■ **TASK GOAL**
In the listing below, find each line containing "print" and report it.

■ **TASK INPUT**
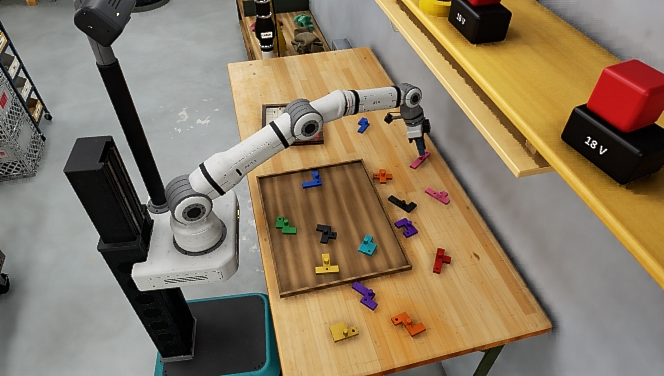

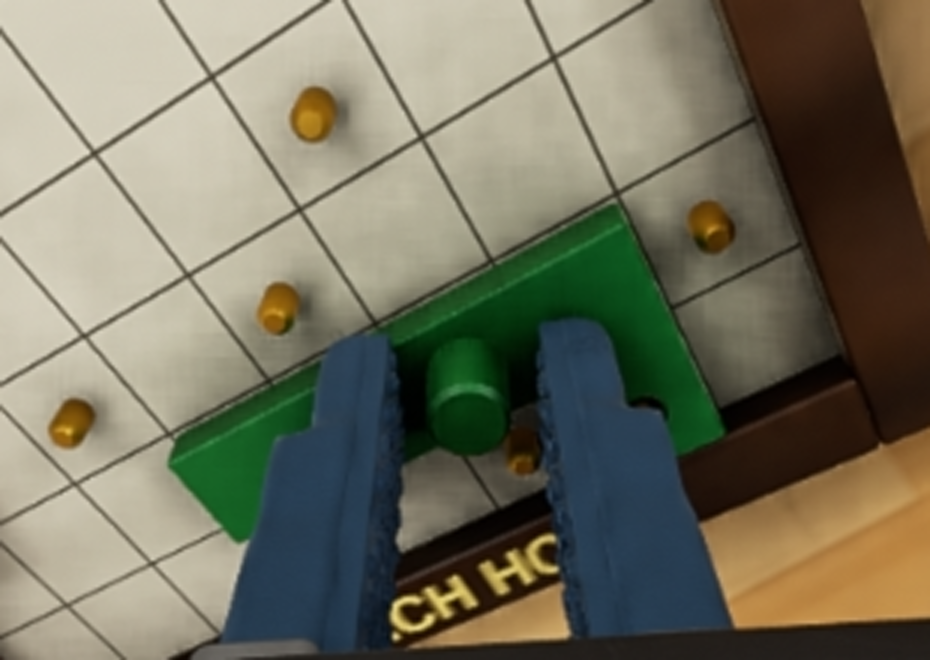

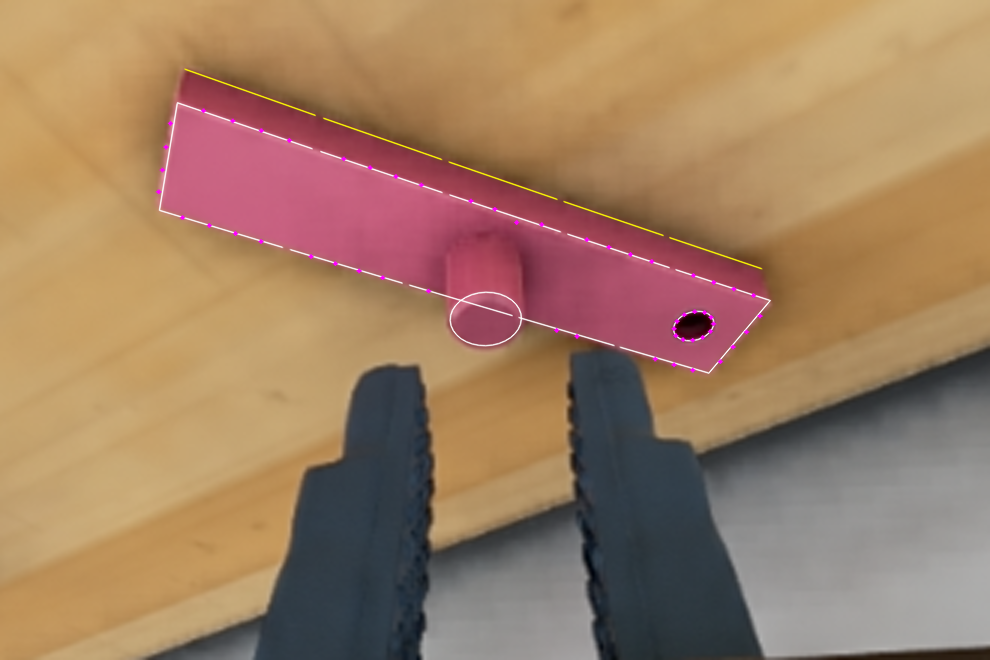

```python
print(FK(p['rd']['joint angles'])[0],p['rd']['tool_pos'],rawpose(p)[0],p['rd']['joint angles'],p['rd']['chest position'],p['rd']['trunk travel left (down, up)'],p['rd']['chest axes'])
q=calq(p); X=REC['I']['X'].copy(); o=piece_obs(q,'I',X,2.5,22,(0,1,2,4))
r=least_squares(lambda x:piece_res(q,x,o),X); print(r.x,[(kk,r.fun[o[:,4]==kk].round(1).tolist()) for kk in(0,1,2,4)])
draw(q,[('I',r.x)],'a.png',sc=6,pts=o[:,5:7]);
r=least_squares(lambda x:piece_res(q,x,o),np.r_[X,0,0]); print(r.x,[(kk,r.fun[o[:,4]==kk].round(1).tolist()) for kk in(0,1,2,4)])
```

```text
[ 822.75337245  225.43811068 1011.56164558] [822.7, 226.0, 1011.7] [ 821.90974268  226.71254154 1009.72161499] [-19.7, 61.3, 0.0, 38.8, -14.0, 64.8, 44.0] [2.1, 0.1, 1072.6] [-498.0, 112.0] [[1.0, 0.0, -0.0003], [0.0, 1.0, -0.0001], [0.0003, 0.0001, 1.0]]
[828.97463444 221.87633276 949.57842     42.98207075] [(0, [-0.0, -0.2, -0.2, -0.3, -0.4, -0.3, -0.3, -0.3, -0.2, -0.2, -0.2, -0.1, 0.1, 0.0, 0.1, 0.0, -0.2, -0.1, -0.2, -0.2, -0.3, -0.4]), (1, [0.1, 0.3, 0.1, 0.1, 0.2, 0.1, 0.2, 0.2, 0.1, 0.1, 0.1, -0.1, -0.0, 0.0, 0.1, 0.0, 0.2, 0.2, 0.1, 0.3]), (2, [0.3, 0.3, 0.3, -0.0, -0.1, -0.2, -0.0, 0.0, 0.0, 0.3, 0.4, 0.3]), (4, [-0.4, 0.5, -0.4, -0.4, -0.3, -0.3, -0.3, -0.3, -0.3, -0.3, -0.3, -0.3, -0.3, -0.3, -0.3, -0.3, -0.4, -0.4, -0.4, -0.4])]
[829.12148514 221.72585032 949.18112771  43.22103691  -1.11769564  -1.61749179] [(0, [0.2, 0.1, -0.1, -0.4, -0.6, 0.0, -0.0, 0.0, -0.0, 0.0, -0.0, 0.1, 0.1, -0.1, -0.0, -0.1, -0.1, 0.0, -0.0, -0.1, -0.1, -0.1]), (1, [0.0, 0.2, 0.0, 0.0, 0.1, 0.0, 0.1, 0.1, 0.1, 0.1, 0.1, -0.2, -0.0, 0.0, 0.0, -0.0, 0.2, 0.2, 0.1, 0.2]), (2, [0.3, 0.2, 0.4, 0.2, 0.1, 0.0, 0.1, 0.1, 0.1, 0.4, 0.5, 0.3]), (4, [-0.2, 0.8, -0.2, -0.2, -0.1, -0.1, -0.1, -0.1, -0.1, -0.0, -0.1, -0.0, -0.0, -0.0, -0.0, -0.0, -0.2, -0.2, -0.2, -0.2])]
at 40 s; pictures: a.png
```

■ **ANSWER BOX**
print(FK(p['rd']['joint angles'])[0],p['rd']['tool_pos'],rawpose(p)[0],p['rd']['joint angles'],p['rd']['chest position'],p['rd']['trunk travel left (down, up)'],p['rd']['chest axes'])
r=least_squares(lambda x:piece_res(q,x,o),X); print(r.x,[(kk,r.fun[o[:,4]==kk].round(1).tolist()) for kk in(0,1,2,4)])
r=least_squares(lambda x:piece_res(q,x,o),np.r_[X,0,0]); print(r.x,[(kk,r.fun[o[:,4]==kk].round(1).tolist()) for kk in(0,1,2,4)])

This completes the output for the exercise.